Nie wyobrażam sobie nas jako statecznego, nudnego małżeństwa. Ja jako kura
domowa, wychowując dzieci? Nieee...
I tak mieszkamy razem. Czyli seks jest dla ciebie ważniejszy? - zakpił.
Gdyby był, to byśmy się nie pieprzyli, do kurwy nędzy! - warknęłam. Też byłam
naprawdę sfrustrowana i zła; naprawdę nigdy nie używam takich słów do opisywania
stosunku. - Gdyby chodziło mi tylko o seks, nie dałabym się namówić Belli na lot do
Toluca Lake i nie pogodziłabym się z tobą! Znacznie bliżej mogłam znaleźć faceta tylko
do łóżka! A co do mieszkania, to inna sprawa!

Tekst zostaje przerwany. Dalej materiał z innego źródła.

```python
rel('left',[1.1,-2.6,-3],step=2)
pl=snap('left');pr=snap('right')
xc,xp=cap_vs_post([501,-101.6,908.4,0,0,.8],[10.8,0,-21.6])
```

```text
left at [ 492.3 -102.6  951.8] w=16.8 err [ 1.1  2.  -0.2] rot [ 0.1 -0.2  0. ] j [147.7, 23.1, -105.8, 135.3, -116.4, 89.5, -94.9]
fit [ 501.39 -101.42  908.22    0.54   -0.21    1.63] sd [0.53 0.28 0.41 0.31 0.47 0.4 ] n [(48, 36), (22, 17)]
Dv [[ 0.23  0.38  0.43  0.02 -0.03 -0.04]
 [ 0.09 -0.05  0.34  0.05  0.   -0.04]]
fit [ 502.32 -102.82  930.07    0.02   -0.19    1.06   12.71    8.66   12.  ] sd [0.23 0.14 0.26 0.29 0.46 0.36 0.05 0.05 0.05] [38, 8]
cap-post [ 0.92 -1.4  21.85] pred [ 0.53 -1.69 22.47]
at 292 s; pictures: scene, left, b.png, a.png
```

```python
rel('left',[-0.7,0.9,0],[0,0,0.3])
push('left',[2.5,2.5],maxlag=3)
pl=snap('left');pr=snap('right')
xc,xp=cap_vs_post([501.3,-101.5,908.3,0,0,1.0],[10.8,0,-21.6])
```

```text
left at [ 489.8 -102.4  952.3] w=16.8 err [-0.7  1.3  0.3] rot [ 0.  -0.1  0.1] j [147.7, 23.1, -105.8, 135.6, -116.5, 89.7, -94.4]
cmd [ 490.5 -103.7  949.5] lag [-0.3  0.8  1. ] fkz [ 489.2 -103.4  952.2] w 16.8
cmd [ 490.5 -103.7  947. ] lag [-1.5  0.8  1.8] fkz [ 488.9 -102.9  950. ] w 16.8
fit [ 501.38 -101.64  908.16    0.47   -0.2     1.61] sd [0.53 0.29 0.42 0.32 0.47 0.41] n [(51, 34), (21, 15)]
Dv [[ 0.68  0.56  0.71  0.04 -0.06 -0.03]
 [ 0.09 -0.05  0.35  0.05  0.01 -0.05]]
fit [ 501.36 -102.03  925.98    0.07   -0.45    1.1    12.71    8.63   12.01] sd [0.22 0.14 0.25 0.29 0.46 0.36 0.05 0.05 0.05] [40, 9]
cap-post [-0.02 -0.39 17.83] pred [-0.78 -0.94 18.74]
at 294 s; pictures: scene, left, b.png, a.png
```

Inna sprawa, uważasz? Nic wielkiego? - nadal kpił.
Nie powiedziałam, że nic wielkiego. Mało to ludzi mieszka razem bez ślubu? - mój głos
był zimny jak alaskańska noc. - Cóż, jak my mamy być normalną parą, skoro bez
przygotowania i pewności musieliśmy spać ze sobą?! Absurd. Prawdopodobnie nie
nadaję się do małżeństwa. Przez Petrę mam taki utarty obraz. Ba, u mnie byłoby
jeszcze gorzej! Przecież to ja pracuję! Niby jak my moglibyśmy być normalnym
małżeństwem?! - nie wiedziałam osobiście, jak wygląda taka szczęśliwa, normalna
rodzina. Moi rodzice... Ach, szkoda gadać *dreszcz*.
Dlaczego innym się udaje, a my jesteśmy z góry skazani na niepowodzenie? Nie
powiedziałem od razu o dzieciach. Sama mówiłaś, że zasługujemy na szczęście.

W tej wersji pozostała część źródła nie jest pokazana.